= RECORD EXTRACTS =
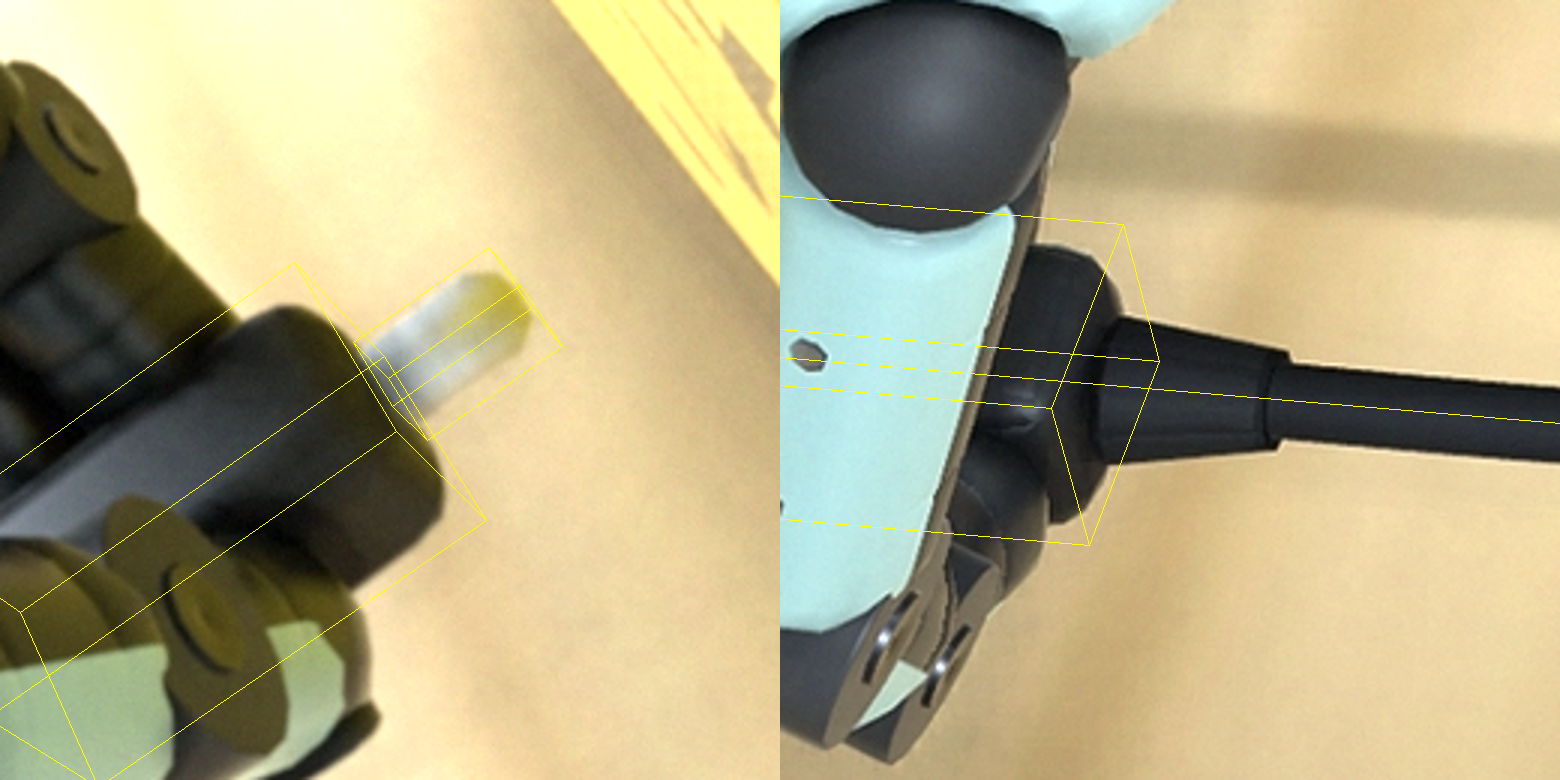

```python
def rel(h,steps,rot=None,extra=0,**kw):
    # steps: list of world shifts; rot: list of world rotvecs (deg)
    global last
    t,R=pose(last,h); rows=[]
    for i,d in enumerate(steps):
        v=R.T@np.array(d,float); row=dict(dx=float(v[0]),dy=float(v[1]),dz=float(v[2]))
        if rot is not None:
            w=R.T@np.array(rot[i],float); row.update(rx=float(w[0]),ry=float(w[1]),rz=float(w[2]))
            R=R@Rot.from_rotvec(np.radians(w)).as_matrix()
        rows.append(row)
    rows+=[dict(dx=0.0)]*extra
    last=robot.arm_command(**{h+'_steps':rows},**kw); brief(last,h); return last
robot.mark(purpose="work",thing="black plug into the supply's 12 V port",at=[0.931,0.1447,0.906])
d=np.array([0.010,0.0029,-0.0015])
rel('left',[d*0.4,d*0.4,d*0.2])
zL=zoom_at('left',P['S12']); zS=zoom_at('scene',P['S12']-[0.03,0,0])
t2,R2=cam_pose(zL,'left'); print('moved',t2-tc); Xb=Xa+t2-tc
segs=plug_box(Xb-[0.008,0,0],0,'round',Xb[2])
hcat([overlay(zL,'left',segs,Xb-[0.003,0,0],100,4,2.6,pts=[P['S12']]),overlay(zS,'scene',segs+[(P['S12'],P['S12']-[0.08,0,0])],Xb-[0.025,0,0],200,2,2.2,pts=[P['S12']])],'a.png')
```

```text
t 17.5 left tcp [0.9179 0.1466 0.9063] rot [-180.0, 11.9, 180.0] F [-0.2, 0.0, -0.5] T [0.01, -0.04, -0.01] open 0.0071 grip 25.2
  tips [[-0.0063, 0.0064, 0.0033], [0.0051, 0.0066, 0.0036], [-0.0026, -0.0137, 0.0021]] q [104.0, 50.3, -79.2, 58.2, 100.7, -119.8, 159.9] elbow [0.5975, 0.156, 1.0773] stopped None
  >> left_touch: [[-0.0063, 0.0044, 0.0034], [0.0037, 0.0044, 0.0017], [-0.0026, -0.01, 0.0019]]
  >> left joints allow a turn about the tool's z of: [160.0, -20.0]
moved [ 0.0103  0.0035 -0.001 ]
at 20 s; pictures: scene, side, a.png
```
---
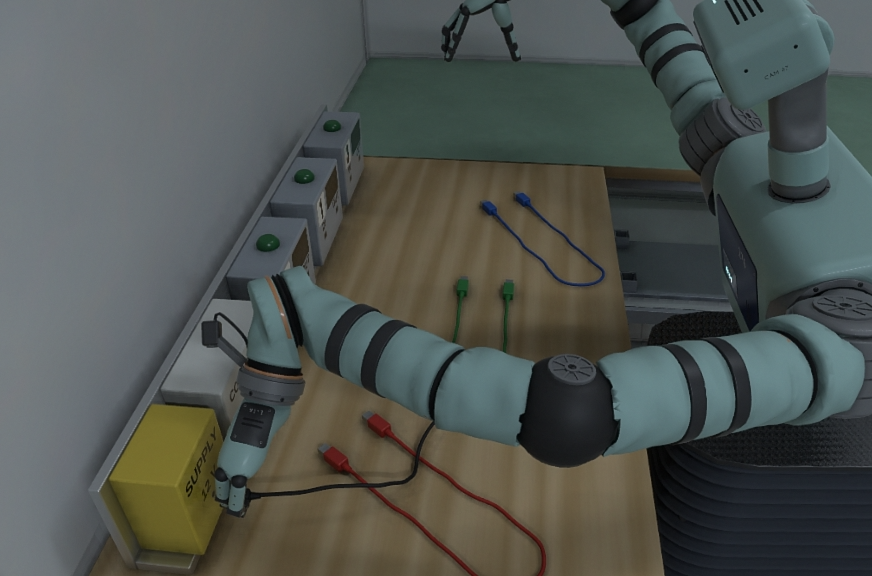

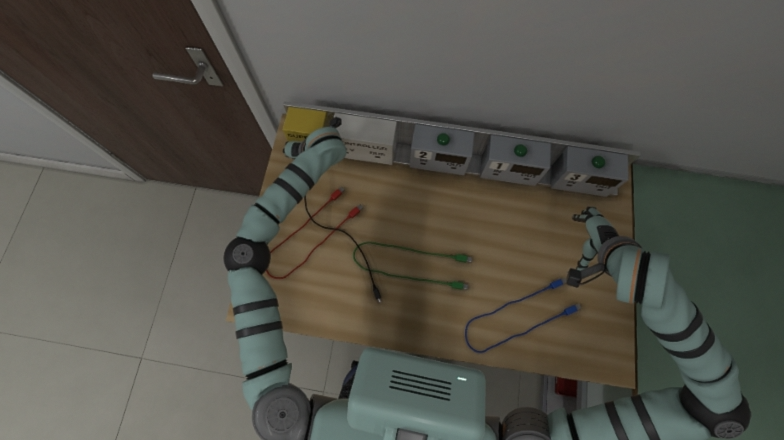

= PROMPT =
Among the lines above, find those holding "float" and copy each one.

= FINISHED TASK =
        v=R.T@np.array(d,float); row=dict(dx=float(v[0]),dy=float(v[1]),dz=float(v[2]))
            w=R.T@np.array(rot[i],float); row.update(rx=float(w[0]),ry=float(w[1]),rz=float(w[2]))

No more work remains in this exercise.